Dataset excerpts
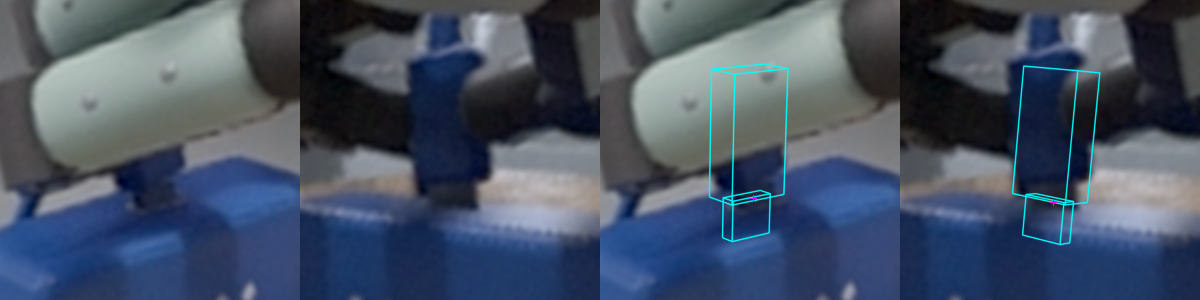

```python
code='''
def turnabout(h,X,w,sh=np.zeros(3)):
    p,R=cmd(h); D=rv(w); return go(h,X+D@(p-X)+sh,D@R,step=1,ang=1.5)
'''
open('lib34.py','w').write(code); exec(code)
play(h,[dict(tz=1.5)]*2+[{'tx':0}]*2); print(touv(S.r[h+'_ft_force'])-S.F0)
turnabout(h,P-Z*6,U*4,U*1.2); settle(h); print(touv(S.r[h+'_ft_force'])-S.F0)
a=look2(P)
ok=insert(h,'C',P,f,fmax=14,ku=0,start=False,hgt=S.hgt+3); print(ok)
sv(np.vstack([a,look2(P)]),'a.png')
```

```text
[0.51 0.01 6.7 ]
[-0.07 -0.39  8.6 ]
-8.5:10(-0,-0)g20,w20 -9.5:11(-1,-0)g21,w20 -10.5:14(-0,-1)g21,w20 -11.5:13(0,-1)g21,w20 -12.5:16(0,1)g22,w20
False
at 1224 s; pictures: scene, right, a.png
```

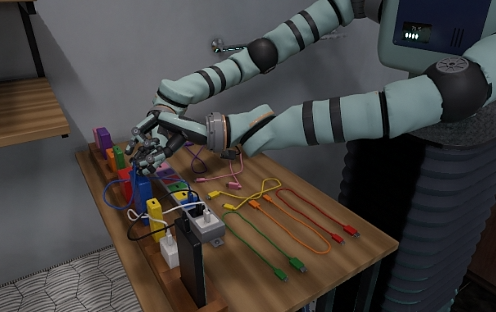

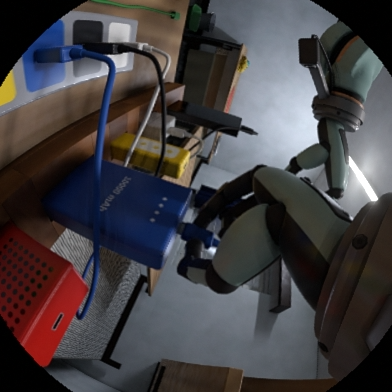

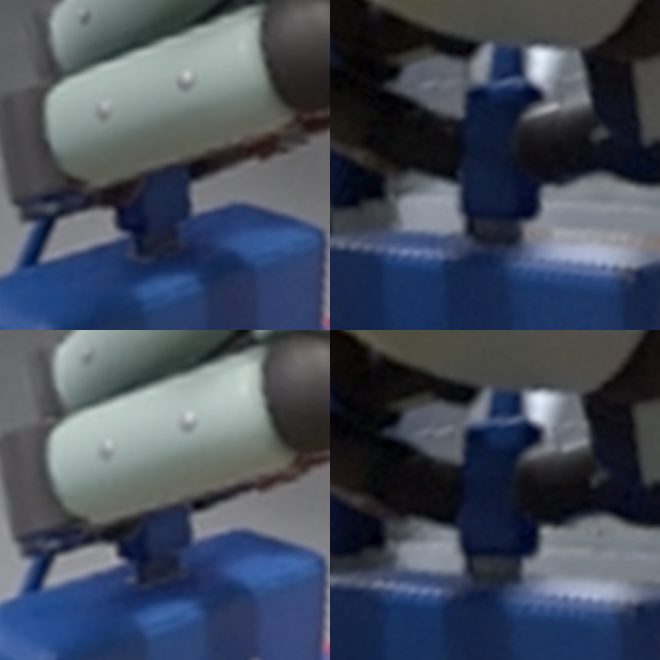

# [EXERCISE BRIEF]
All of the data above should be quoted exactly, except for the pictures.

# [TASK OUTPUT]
```python
code='''
def turnabout(h,X,w,sh=np.zeros(3)):
    p,R=cmd(h); D=rv(w); return go(h,X+D@(p-X)+sh,D@R,step=1,ang=1.5)
'''
open('lib34.py','w').write(code); exec(code)
play(h,[dict(tz=1.5)]*2+[{'tx':0}]*2); print(touv(S.r[h+'_ft_force'])-S.F0)
turnabout(h,P-Z*6,U*4,U*1.2); settle(h); print(touv(S.r[h+'_ft_force'])-S.F0)
a=look2(P)
ok=insert(h,'C',P,f,fmax=14,ku=0,start=False,hgt=S.hgt+3); print(ok)
sv(np.vstack([a,look2(P)]),'a.png')
```

```text
[0.51 0.01 6.7 ]
[-0.07 -0.39  8.6 ]
-8.5:10(-0,-0)g20,w20 -9.5:11(-1,-0)g21,w20 -10.5:14(-0,-1)g21,w20 -11.5:13(0,-1)g21,w20 -12.5:16(0,1)g22,w20
False
at 1224 s; pictures: scene, right, a.png
```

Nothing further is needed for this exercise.